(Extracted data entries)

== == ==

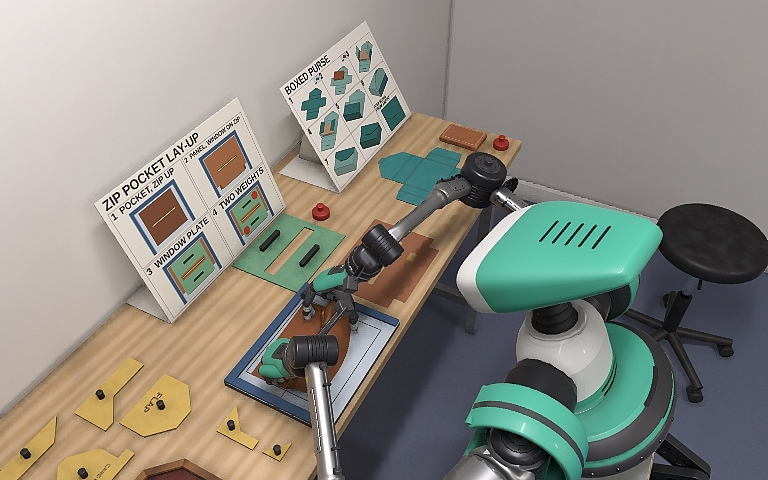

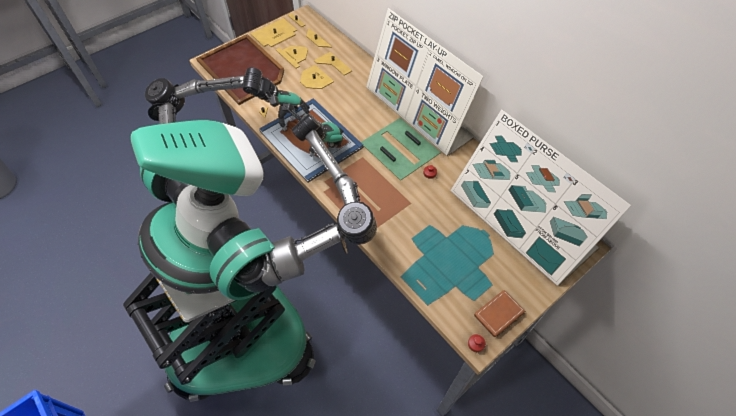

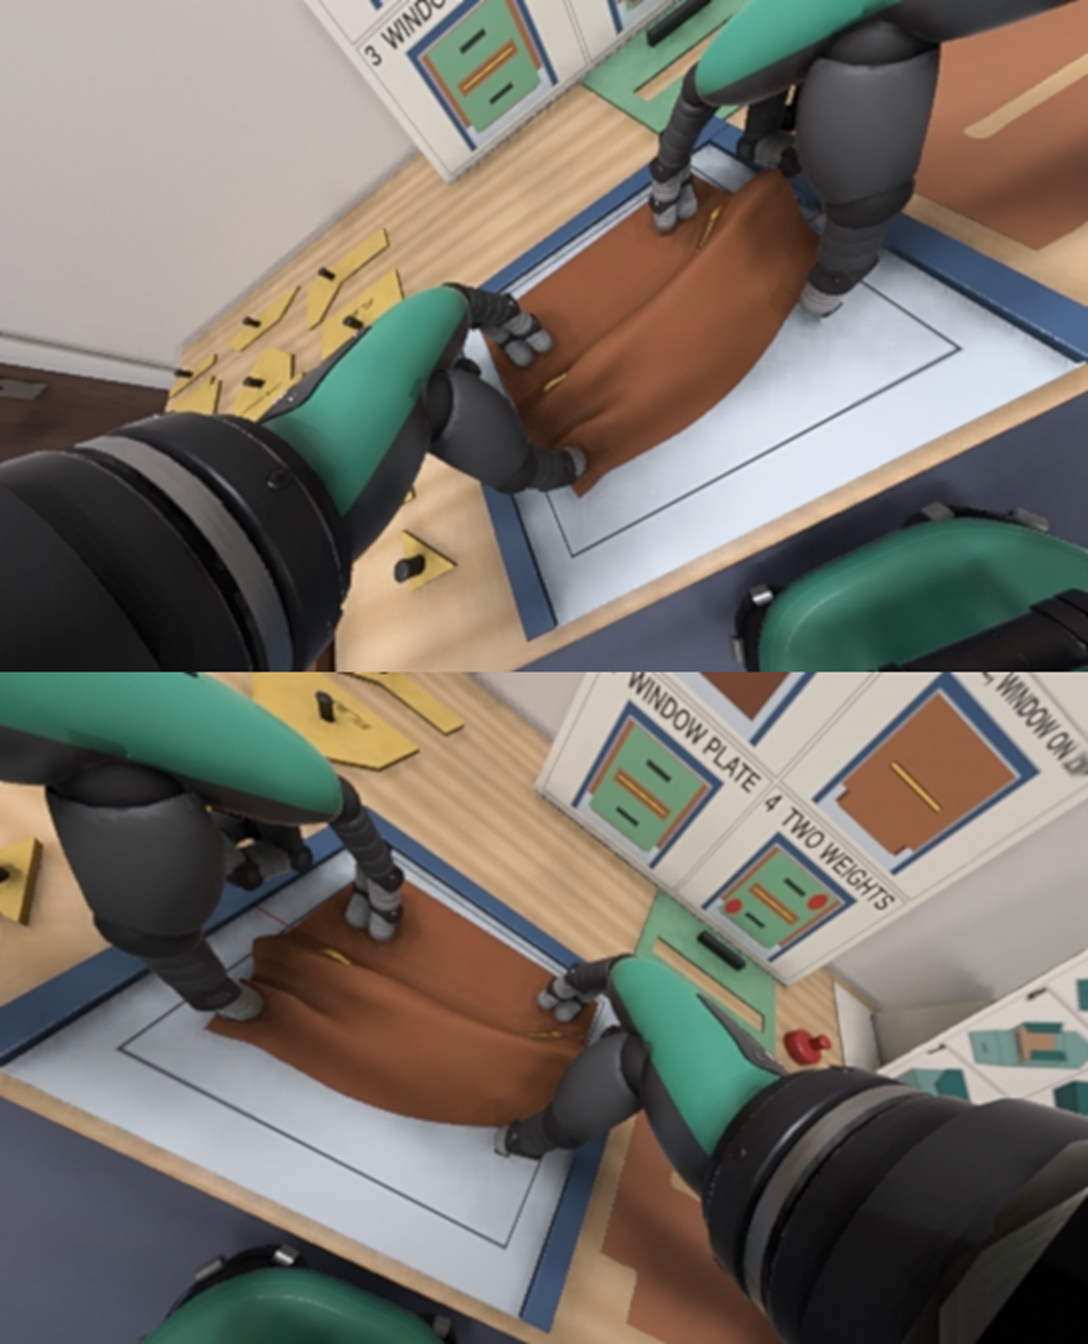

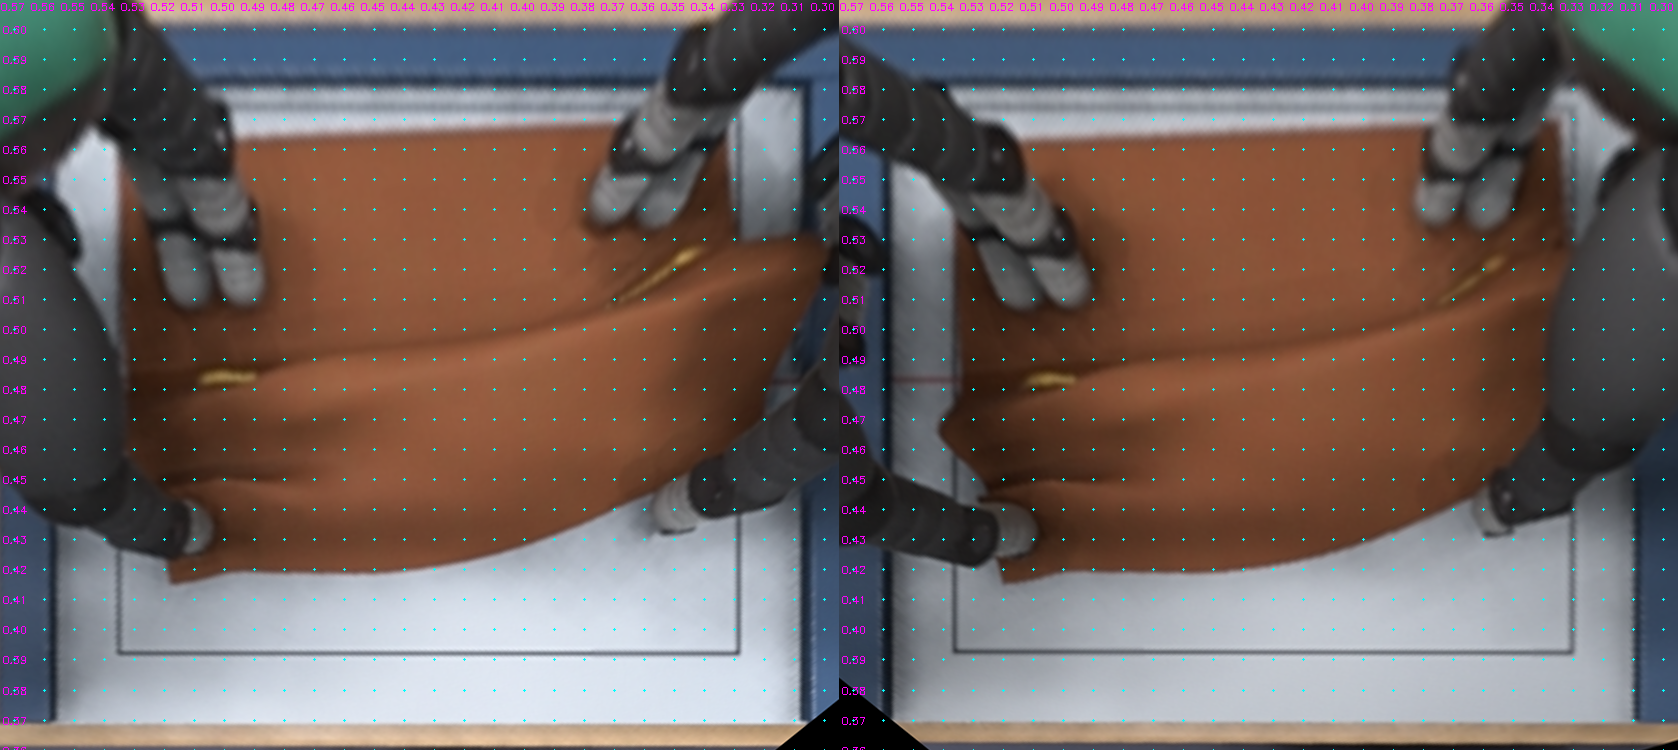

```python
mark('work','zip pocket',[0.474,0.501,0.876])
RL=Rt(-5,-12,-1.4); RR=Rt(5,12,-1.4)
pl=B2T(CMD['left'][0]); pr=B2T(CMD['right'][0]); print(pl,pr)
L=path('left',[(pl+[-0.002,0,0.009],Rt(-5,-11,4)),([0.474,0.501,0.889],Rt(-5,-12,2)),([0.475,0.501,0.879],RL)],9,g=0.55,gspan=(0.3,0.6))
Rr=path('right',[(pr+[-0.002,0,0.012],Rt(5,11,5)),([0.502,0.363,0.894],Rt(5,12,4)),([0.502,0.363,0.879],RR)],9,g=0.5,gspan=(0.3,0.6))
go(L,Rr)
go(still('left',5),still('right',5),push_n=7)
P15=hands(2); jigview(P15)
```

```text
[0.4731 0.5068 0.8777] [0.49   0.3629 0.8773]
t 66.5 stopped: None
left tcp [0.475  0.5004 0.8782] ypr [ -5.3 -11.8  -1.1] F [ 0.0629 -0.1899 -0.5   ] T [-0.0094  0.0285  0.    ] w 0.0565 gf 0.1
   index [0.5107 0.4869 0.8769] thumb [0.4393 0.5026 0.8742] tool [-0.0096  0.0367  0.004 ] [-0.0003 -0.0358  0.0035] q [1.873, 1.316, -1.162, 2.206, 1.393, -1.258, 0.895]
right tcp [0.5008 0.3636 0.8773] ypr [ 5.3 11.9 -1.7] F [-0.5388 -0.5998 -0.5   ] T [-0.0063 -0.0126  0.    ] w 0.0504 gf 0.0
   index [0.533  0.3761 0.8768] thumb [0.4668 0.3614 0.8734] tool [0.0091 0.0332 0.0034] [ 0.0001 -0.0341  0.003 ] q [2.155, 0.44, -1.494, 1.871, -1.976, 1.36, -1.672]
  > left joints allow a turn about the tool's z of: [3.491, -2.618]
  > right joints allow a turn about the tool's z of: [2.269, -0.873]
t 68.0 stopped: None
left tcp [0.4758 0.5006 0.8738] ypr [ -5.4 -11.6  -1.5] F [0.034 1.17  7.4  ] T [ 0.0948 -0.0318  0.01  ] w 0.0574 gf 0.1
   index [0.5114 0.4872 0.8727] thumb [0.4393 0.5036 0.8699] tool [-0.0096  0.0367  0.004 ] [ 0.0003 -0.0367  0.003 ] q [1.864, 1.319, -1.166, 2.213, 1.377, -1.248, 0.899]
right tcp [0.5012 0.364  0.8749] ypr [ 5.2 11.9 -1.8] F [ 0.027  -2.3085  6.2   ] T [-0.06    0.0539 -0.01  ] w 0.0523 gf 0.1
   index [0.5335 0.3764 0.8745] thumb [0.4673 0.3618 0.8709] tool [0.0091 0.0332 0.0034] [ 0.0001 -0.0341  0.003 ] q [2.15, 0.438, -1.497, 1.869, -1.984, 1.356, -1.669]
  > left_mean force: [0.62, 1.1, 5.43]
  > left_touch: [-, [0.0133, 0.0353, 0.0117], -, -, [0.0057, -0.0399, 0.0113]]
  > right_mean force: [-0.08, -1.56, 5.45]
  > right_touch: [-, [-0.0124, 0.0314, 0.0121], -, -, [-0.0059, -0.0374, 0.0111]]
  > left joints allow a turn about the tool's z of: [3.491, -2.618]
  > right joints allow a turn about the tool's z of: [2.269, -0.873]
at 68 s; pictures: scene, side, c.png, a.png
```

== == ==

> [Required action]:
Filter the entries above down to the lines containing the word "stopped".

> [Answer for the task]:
t 66.5 stopped: None
t 68.0 stopped: None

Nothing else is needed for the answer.